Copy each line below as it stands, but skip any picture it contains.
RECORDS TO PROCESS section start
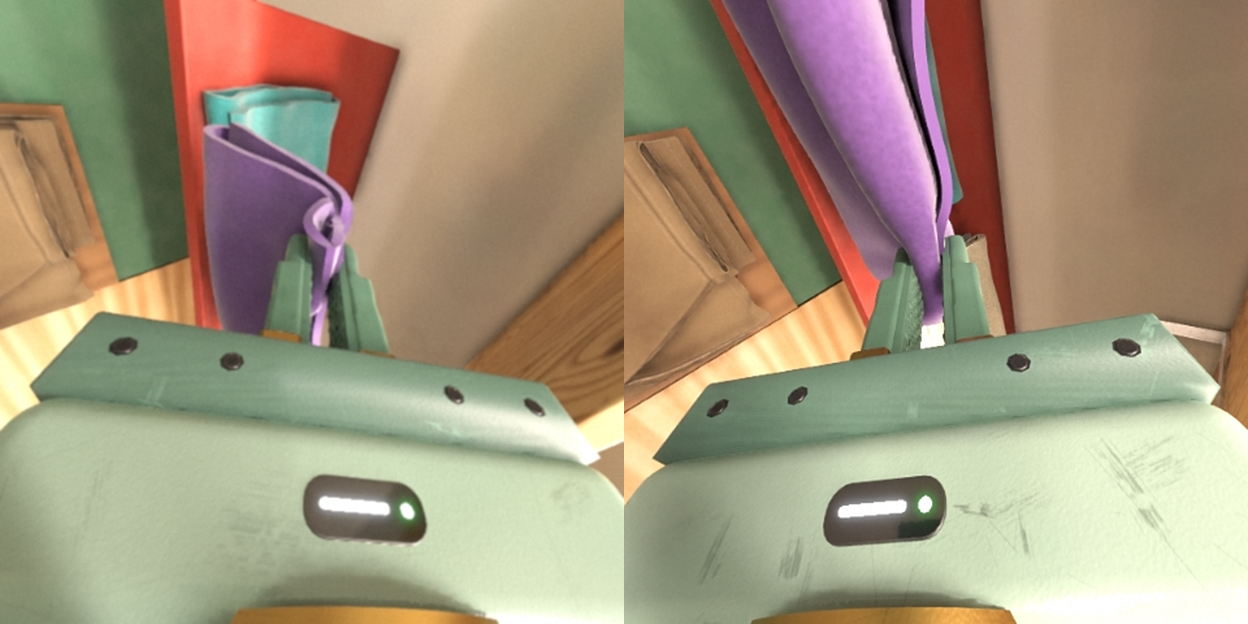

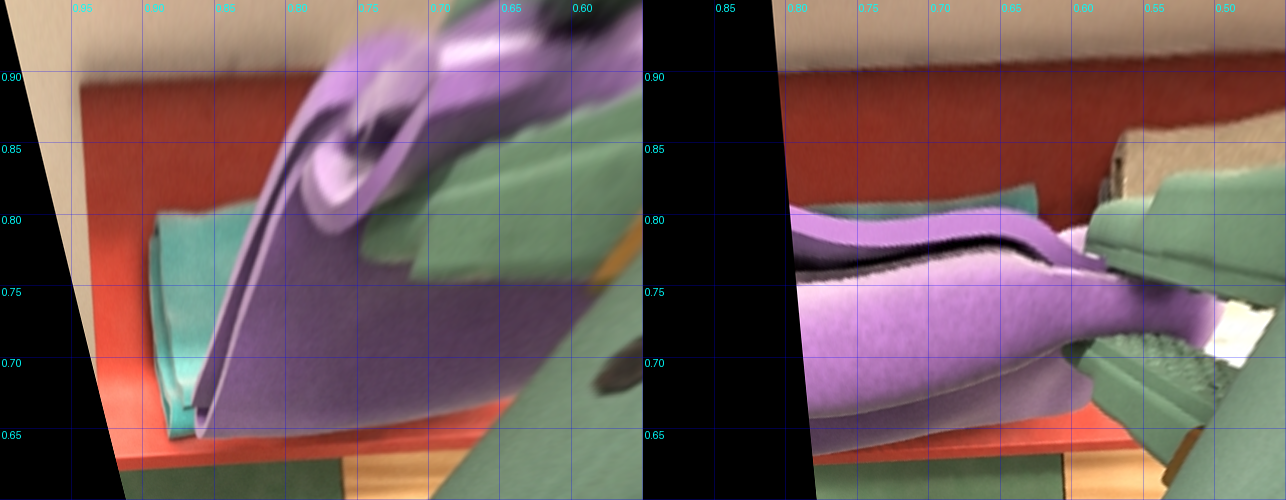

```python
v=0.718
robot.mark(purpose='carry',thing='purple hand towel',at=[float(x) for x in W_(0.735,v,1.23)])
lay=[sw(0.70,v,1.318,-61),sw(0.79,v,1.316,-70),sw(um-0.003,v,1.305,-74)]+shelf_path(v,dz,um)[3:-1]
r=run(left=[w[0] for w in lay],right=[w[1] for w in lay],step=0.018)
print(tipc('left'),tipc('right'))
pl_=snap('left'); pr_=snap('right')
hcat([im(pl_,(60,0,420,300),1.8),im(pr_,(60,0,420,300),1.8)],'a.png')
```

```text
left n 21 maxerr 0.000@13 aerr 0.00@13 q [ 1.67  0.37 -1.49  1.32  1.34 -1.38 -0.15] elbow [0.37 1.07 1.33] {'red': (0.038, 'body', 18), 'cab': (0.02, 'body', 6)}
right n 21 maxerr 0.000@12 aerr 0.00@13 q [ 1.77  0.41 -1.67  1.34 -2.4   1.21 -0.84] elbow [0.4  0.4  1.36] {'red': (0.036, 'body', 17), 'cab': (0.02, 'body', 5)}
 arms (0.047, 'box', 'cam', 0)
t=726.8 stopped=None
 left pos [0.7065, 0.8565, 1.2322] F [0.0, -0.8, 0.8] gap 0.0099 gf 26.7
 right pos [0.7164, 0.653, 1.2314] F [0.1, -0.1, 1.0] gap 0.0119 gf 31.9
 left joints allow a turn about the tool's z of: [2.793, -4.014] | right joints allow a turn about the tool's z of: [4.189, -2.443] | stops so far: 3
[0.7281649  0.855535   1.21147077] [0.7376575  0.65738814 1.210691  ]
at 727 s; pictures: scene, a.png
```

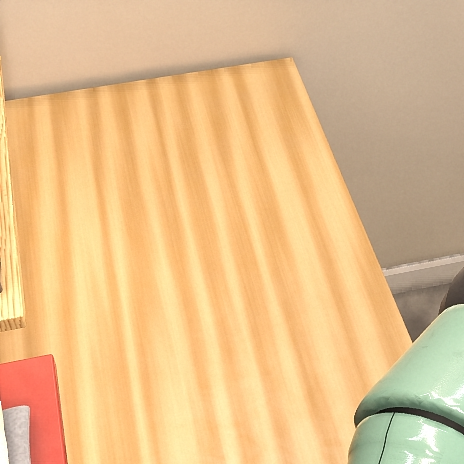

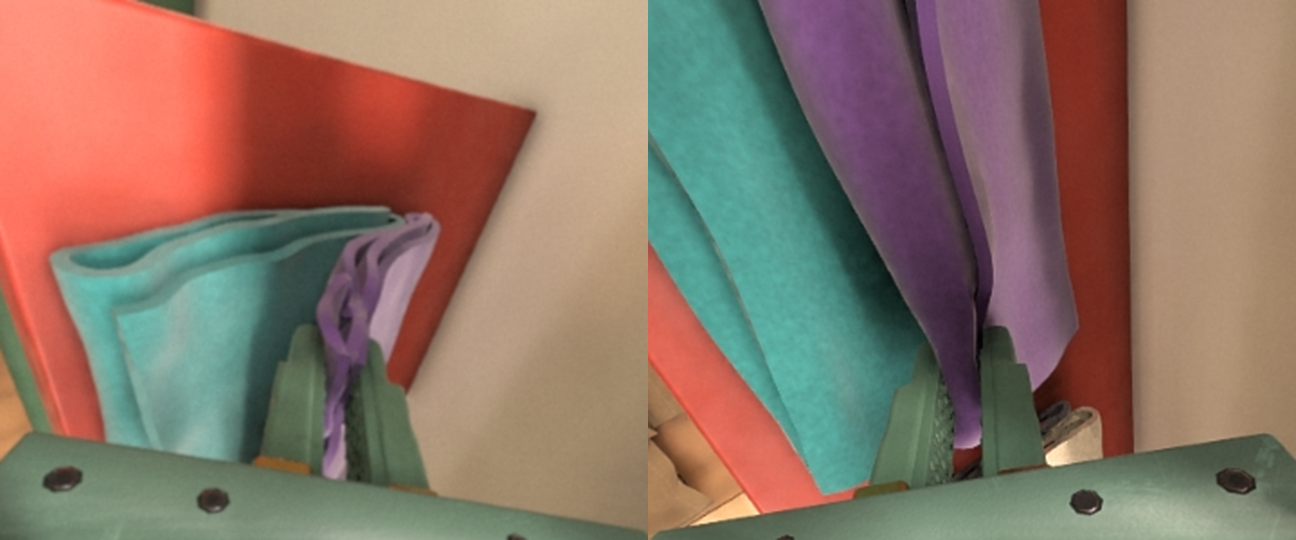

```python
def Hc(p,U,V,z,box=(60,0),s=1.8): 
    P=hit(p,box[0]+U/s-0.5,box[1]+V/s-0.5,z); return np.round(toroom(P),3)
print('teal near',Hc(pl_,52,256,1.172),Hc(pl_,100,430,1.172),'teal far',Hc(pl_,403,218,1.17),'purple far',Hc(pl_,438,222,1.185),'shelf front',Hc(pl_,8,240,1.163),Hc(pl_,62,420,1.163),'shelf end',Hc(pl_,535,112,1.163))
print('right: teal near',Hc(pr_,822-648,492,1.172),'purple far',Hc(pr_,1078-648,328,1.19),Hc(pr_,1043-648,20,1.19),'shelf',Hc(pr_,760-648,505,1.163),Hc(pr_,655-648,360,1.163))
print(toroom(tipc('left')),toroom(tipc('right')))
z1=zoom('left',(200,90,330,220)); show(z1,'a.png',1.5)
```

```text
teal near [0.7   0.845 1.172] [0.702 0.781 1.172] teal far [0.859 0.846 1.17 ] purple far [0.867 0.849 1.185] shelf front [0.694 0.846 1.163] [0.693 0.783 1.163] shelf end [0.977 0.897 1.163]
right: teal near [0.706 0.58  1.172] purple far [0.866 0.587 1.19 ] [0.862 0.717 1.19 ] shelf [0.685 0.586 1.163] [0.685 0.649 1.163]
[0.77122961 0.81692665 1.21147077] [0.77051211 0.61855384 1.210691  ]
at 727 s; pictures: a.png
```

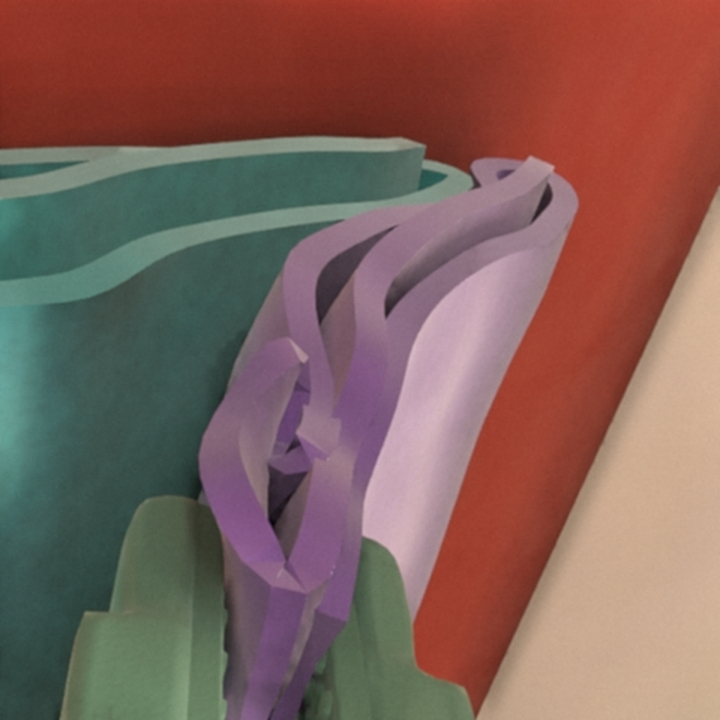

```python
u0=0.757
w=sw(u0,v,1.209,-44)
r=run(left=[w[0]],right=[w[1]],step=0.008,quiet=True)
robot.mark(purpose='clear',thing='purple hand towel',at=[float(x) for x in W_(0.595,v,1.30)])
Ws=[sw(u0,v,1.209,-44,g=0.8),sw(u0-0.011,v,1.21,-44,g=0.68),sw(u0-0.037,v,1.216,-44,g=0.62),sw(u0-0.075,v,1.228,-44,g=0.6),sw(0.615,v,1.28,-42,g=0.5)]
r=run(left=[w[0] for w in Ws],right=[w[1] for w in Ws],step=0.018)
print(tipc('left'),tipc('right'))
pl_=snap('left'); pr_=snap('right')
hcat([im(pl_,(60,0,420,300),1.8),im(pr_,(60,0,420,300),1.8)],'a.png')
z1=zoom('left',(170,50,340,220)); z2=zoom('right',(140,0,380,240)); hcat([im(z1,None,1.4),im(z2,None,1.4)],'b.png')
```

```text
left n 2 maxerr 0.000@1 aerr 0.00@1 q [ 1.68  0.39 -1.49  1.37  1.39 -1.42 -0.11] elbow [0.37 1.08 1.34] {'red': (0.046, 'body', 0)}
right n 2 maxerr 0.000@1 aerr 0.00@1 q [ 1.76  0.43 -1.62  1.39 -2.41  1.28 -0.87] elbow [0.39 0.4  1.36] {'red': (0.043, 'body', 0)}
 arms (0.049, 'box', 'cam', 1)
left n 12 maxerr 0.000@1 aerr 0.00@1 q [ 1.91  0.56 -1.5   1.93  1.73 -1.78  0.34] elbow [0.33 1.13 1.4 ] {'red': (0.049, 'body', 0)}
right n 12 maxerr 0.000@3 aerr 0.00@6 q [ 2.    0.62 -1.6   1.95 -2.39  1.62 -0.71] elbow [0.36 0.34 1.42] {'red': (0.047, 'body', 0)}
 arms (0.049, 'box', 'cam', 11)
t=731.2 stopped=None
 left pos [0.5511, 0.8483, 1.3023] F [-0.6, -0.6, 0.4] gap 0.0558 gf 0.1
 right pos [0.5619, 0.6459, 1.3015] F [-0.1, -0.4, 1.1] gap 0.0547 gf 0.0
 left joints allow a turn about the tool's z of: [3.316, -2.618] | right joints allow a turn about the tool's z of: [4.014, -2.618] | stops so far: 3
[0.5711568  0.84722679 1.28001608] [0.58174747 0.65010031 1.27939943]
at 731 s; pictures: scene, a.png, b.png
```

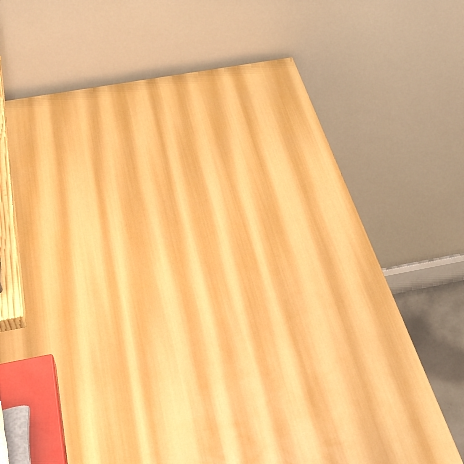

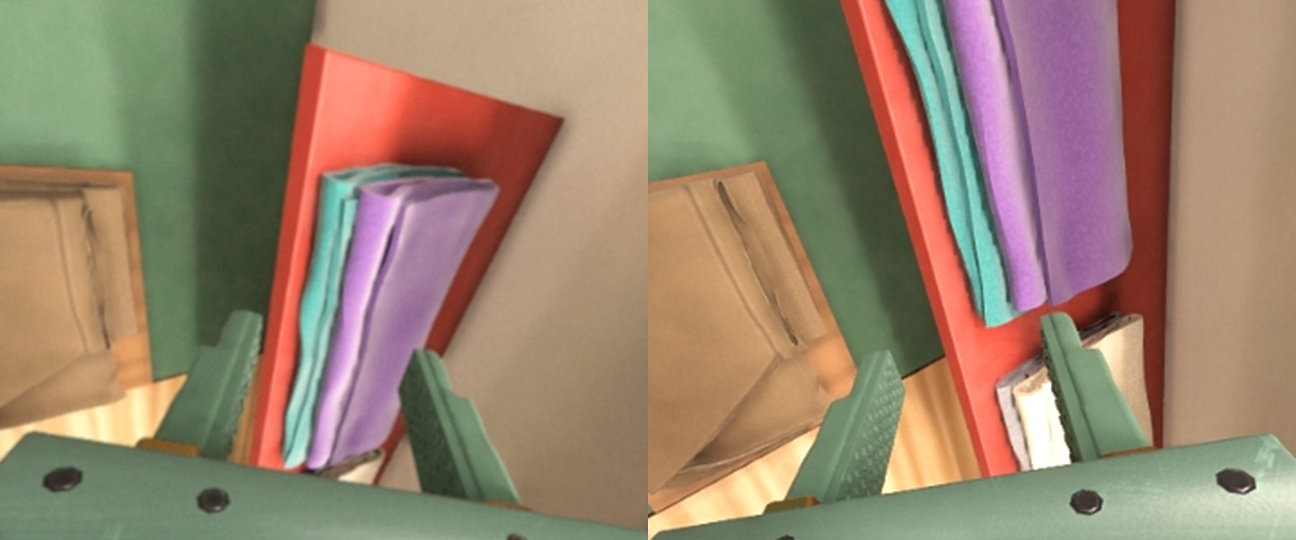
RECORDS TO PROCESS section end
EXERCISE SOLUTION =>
```python
v=0.718
robot.mark(purpose='carry',thing='purple hand towel',at=[float(x) for x in W_(0.735,v,1.23)])
lay=[sw(0.70,v,1.318,-61),sw(0.79,v,1.316,-70),sw(um-0.003,v,1.305,-74)]+shelf_path(v,dz,um)[3:-1]
r=run(left=[w[0] for w in lay],right=[w[1] for w in lay],step=0.018)
print(tipc('left'),tipc('right'))
pl_=snap('left'); pr_=snap('right')
hcat([im(pl_,(60,0,420,300),1.8),im(pr_,(60,0,420,300),1.8)],'a.png')
```

```text
left n 21 maxerr 0.000@13 aerr 0.00@13 q [ 1.67  0.37 -1.49  1.32  1.34 -1.38 -0.15] elbow [0.37 1.07 1.33] {'red': (0.038, 'body', 18), 'cab': (0.02, 'body', 6)}
right n 21 maxerr 0.000@12 aerr 0.00@13 q [ 1.77  0.41 -1.67  1.34 -2.4   1.21 -0.84] elbow [0.4  0.4  1.36] {'red': (0.036, 'body', 17), 'cab': (0.02, 'body', 5)}
 arms (0.047, 'box', 'cam', 0)
t=726.8 stopped=None
 left pos [0.7065, 0.8565, 1.2322] F [0.0, -0.8, 0.8] gap 0.0099 gf 26.7
 right pos [0.7164, 0.653, 1.2314] F [0.1, -0.1, 1.0] gap 0.0119 gf 31.9
 left joints allow a turn about the tool's z of: [2.793, -4.014] | right joints allow a turn about the tool's z of: [4.189, -2.443] | stops so far: 3
[0.7281649  0.855535   1.21147077] [0.7376575  0.65738814 1.210691  ]
at 727 s; pictures: scene, a.png
```



```python
def Hc(p,U,V,z,box=(60,0),s=1.8): 
    P=hit(p,box[0]+U/s-0.5,box[1]+V/s-0.5,z); return np.round(toroom(P),3)
print('teal near',Hc(pl_,52,256,1.172),Hc(pl_,100,430,1.172),'teal far',Hc(pl_,403,218,1.17),'purple far',Hc(pl_,438,222,1.185),'shelf front',Hc(pl_,8,240,1.163),Hc(pl_,62,420,1.163),'shelf end',Hc(pl_,535,112,1.163))
print('right: teal near',Hc(pr_,822-648,492,1.172),'purple far',Hc(pr_,1078-648,328,1.19),Hc(pr_,1043-648,20,1.19),'shelf',Hc(pr_,760-648,505,1.163),Hc(pr_,655-648,360,1.163))
print(toroom(tipc('left')),toroom(tipc('right')))
z1=zoom('left',(200,90,330,220)); show(z1,'a.png',1.5)
```

```text
teal near [0.7   0.845 1.172] [0.702 0.781 1.172] teal far [0.859 0.846 1.17 ] purple far [0.867 0.849 1.185] shelf front [0.694 0.846 1.163] [0.693 0.783 1.163] shelf end [0.977 0.897 1.163]
right: teal near [0.706 0.58  1.172] purple far [0.866 0.587 1.19 ] [0.862 0.717 1.19 ] shelf [0.685 0.586 1.163] [0.685 0.649 1.163]
[0.77122961 0.81692665 1.21147077] [0.77051211 0.61855384 1.210691  ]
at 727 s; pictures: a.png
```


```python
u0=0.757
w=sw(u0,v,1.209,-44)
r=run(left=[w[0]],right=[w[1]],step=0.008,quiet=True)
robot.mark(purpose='clear',thing='purple hand towel',at=[float(x) for x in W_(0.595,v,1.30)])
Ws=[sw(u0,v,1.209,-44,g=0.8),sw(u0-0.011,v,1.21,-44,g=0.68),sw(u0-0.037,v,1.216,-44,g=0.62),sw(u0-0.075,v,1.228,-44,g=0.6),sw(0.615,v,1.28,-42,g=0.5)]
r=run(left=[w[0] for w in Ws],right=[w[1] for w in Ws],step=0.018)
print(tipc('left'),tipc('right'))
pl_=snap('left'); pr_=snap('right')
hcat([im(pl_,(60,0,420,300),1.8),im(pr_,(60,0,420,300),1.8)],'a.png')
z1=zoom('left',(170,50,340,220)); z2=zoom('right',(140,0,380,240)); hcat([im(z1,None,1.4),im(z2,None,1.4)],'b.png')
```

```text
left n 2 maxerr 0.000@1 aerr 0.00@1 q [ 1.68  0.39 -1.49  1.37  1.39 -1.42 -0.11] elbow [0.37 1.08 1.34] {'red': (0.046, 'body', 0)}
right n 2 maxerr 0.000@1 aerr 0.00@1 q [ 1.76  0.43 -1.62  1.39 -2.41  1.28 -0.87] elbow [0.39 0.4  1.36] {'red': (0.043, 'body', 0)}
 arms (0.049, 'box', 'cam', 1)
left n 12 maxerr 0.000@1 aerr 0.00@1 q [ 1.91  0.56 -1.5   1.93  1.73 -1.78  0.34] elbow [0.33 1.13 1.4 ] {'red': (0.049, 'body', 0)}
right n 12 maxerr 0.000@3 aerr 0.00@6 q [ 2.    0.62 -1.6   1.95 -2.39  1.62 -0.71] elbow [0.36 0.34 1.42] {'red': (0.047, 'body', 0)}
 arms (0.049, 'box', 'cam', 11)
t=731.2 stopped=None
 left pos [0.5511, 0.8483, 1.3023] F [-0.6, -0.6, 0.4] gap 0.0558 gf 0.1
 right pos [0.5619, 0.6459, 1.3015] F [-0.1, -0.4, 1.1] gap 0.0547 gf 0.0
 left joints allow a turn about the tool's z of: [3.316, -2.618] | right joints allow a turn about the tool's z of: [4.014, -2.618] | stops so far: 3
[0.5711568  0.84722679 1.28001608] [0.58174747 0.65010031 1.27939943]
at 731 s; pictures: scene, a.png, b.png
```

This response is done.